Worse has followed. Always contenders or at least challengers, last year, with Mattia Binotto at the helm,  they have sunk into midfield mediocrity that has not only broken the hearts of their passionate Tifosi while disappointing true F1 fans who want to see fast Red cars in the mix, at the front.

This week ahead of 12 March, Agnelli’s centenary, in a wide-ranging interview about his grandfather – an Italian business legend – Elkann ventured about the state of the Scuderia: “Today Gianni would be disappointed as all we Ferrari fans are.

“But I am optimistic because we have two young drivers: they are not ‘used to winning’ but they have a great desire to ‘train to win’ with their humility and determination, they are infecting the whole team with this,” added Elkann.

A nice touch from the 44-year-old referencing the famous encounter between Enzo Ferrari and Agnelli, whereby L’Avvocato said to the Scuderia’s founder: “You are used to winning.”
To which Il Drake replied: “No, we are trained to win.”

For now, that training-to-win has gone awry at the team. Apart from throwing aways championships (Fernando Alonso 2010) they have hardly sniffed a title in over a decade.

Last month, Elkann’s war cry was: “The most important thing this season will be to demonstrate our will to win, through our commitment and dedication. We will have to pay attention to every little detail: it all adds up.”
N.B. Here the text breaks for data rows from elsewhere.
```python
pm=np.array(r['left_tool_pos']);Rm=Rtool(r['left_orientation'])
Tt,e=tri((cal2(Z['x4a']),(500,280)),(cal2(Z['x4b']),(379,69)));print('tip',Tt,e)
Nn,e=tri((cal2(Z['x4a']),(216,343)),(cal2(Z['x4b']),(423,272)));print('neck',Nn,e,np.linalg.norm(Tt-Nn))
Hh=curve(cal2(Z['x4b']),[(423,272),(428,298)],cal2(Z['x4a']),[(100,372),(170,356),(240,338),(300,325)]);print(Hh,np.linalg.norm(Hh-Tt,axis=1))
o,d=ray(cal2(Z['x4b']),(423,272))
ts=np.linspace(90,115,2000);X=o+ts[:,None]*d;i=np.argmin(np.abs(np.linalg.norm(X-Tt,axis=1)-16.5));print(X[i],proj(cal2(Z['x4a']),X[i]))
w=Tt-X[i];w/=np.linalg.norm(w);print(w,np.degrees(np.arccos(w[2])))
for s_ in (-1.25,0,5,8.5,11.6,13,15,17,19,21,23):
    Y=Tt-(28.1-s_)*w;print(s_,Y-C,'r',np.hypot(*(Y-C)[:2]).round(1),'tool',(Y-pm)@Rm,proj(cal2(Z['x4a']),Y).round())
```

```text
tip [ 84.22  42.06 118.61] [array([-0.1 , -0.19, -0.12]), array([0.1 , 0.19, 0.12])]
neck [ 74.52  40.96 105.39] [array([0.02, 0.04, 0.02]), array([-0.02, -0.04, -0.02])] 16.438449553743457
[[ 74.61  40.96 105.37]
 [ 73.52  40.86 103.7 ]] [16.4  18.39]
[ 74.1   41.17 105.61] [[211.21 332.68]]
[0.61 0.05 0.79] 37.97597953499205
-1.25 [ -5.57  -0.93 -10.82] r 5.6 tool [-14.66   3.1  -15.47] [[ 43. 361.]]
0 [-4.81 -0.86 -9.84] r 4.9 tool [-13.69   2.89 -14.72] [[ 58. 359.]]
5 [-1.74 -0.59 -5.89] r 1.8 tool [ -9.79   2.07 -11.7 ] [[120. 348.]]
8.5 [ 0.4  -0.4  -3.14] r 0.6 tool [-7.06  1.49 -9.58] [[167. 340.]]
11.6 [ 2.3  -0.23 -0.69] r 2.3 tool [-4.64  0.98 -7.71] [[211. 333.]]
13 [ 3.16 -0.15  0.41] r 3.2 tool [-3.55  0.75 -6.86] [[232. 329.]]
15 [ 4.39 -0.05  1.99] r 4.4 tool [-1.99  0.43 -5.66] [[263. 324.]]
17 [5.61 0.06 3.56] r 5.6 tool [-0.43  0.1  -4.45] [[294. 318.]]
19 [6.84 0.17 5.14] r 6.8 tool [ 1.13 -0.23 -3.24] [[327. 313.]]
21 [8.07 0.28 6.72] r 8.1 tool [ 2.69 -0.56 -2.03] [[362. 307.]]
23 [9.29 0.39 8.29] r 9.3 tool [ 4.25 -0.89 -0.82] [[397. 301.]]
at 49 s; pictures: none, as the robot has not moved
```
While Mercedes versus Red Bull is invariably a box-office hit, the truth is with Ferrari in the mix is what makes F1 blockbuster stuff.

Agnelli passed away in January 2003, having witnessed the first three years of the great Michael Schumacher era at Ferrari, engineered by Luca di Montezemolo and his famous gang of Jean Todt, Ross Brawn and Rory Byrne.

L’Avvocato would have given the final nod on the deals to build that Dream Team and thus had a hand in the team’s greatest spell in top-flight which, sadly, only highlights the current mess they’re in under Elkann’s watch.

Ferrari named their 2003 F1 contender the F2003-GA, in tribute to Agnelli. With the great Schumi at the wheel, they delivered that year’s title in the tycoon’s honour.